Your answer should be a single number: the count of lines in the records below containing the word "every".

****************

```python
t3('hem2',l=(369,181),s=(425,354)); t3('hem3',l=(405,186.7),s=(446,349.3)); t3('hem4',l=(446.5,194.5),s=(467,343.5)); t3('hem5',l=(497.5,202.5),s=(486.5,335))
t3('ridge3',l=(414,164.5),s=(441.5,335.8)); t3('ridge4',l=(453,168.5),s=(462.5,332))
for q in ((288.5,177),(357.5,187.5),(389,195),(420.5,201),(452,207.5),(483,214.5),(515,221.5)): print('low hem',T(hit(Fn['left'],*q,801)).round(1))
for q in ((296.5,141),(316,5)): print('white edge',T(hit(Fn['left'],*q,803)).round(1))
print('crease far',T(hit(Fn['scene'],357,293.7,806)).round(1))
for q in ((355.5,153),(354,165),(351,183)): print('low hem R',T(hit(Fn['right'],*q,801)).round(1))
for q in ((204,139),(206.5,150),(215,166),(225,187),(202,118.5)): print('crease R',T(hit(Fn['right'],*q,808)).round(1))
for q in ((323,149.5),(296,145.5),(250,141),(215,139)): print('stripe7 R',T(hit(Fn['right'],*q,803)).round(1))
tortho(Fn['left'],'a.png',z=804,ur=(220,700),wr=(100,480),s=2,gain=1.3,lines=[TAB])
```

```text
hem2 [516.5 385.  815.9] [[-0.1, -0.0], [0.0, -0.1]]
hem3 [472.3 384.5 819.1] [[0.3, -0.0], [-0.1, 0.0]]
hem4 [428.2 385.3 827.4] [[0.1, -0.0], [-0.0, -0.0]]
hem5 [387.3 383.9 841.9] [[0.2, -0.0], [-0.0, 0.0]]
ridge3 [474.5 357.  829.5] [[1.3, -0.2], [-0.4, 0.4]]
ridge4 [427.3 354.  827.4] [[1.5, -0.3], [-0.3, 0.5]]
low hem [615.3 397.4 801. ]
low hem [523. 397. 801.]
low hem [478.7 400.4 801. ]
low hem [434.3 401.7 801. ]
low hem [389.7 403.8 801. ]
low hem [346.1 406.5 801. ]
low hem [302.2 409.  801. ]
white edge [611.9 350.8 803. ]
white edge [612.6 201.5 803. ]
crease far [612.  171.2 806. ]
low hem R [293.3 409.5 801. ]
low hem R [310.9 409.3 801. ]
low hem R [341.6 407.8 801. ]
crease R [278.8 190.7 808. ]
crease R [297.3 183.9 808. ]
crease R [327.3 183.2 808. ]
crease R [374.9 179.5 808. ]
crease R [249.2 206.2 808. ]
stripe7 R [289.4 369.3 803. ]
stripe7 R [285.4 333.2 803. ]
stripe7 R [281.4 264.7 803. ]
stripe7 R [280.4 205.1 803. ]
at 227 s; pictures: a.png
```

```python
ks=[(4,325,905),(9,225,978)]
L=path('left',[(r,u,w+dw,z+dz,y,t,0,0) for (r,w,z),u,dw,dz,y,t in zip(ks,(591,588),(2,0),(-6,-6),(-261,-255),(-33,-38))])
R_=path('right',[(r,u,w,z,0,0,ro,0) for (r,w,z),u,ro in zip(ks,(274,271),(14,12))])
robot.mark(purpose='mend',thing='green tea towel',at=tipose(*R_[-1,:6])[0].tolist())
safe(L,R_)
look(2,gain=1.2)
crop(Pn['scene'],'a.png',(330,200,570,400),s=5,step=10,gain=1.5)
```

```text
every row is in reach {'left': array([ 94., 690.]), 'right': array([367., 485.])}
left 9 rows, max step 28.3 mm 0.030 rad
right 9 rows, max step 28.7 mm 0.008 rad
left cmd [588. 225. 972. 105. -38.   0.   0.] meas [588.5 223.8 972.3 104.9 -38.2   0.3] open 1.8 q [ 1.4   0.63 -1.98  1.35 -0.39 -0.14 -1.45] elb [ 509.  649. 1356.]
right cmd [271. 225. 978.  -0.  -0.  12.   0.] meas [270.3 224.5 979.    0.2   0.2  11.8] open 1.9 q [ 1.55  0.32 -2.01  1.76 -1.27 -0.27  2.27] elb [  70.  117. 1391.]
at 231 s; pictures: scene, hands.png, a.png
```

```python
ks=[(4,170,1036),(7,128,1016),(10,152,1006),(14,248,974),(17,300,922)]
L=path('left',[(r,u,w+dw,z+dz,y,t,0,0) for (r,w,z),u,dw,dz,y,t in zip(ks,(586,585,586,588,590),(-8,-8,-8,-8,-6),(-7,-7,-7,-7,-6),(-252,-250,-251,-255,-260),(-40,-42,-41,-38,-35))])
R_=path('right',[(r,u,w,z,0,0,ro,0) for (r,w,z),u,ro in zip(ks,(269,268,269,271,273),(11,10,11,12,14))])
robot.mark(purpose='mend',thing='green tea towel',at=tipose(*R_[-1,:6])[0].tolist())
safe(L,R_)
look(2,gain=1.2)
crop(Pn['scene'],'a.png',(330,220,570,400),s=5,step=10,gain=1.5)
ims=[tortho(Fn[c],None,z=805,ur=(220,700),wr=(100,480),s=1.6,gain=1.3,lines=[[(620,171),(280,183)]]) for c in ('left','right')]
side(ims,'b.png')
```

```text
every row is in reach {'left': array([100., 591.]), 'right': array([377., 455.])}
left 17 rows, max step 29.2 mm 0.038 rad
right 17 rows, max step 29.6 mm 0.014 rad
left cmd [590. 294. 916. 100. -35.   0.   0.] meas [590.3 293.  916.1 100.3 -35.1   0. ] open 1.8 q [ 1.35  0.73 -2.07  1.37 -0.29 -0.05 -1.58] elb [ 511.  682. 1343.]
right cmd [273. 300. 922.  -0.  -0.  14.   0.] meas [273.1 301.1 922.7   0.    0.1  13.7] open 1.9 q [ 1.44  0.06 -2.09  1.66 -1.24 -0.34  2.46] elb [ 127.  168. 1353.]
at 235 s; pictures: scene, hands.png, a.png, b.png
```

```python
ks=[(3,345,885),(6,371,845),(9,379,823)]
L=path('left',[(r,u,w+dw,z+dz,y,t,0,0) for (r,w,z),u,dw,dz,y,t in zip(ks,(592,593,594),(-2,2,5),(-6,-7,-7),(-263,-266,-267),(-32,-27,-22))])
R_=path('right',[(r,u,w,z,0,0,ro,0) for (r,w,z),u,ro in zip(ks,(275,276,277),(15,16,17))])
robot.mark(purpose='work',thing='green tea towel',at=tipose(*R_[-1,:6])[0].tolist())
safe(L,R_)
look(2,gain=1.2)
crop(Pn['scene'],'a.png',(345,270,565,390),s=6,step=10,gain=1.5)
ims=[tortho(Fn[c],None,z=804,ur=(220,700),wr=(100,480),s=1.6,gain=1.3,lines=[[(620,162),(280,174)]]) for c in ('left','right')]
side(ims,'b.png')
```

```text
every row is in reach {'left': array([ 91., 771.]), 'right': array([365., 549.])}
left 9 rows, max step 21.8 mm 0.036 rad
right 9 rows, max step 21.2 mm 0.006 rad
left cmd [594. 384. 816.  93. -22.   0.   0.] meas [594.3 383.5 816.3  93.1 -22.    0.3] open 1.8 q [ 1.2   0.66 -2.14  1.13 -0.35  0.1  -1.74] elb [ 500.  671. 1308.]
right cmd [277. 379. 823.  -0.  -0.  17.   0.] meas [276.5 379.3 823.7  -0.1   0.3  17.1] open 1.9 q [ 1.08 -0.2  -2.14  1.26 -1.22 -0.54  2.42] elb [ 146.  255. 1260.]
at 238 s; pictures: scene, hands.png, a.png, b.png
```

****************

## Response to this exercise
3